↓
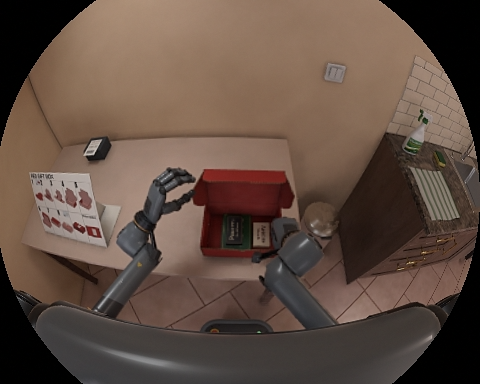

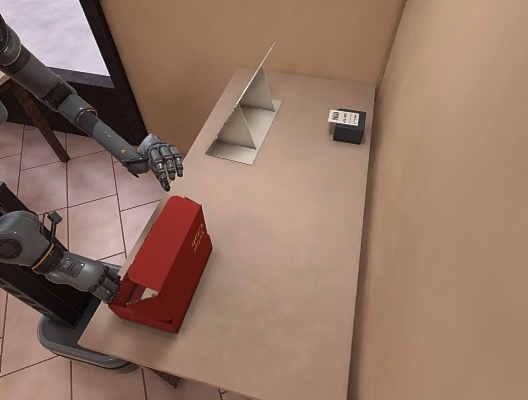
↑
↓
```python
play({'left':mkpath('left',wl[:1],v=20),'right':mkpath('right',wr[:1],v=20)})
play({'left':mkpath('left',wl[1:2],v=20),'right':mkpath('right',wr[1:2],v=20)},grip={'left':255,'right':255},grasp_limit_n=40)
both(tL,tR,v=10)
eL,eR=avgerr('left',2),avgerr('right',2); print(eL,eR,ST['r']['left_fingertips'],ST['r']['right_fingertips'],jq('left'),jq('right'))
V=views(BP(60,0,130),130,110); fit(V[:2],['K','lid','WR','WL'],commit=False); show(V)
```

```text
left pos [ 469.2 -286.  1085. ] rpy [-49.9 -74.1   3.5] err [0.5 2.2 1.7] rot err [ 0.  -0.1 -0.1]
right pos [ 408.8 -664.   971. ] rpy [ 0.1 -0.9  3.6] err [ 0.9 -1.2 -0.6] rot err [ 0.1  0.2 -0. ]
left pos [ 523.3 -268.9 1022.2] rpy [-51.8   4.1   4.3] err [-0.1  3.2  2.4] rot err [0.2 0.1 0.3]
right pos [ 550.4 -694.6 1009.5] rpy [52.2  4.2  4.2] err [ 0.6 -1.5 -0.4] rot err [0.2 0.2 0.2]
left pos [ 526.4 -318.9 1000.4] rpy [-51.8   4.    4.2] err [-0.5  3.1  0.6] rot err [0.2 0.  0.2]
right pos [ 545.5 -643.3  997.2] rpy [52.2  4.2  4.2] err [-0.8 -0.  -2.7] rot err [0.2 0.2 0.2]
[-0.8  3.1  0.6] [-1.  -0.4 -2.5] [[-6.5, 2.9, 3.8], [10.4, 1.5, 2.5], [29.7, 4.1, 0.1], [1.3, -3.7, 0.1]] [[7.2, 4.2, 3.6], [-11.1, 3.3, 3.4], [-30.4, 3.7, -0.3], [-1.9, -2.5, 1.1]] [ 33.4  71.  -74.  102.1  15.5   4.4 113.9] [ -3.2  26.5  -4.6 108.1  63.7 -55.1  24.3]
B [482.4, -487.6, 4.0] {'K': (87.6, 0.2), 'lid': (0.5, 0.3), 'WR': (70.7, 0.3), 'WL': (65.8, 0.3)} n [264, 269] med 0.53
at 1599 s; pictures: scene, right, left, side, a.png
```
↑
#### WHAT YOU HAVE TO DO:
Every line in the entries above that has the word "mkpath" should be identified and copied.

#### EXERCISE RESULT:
play({'left':mkpath('left',wl[:1],v=20),'right':mkpath('right',wr[:1],v=20)})
play({'left':mkpath('left',wl[1:2],v=20),'right':mkpath('right',wr[1:2],v=20)},grip={'left':255,'right':255},grasp_limit_n=40)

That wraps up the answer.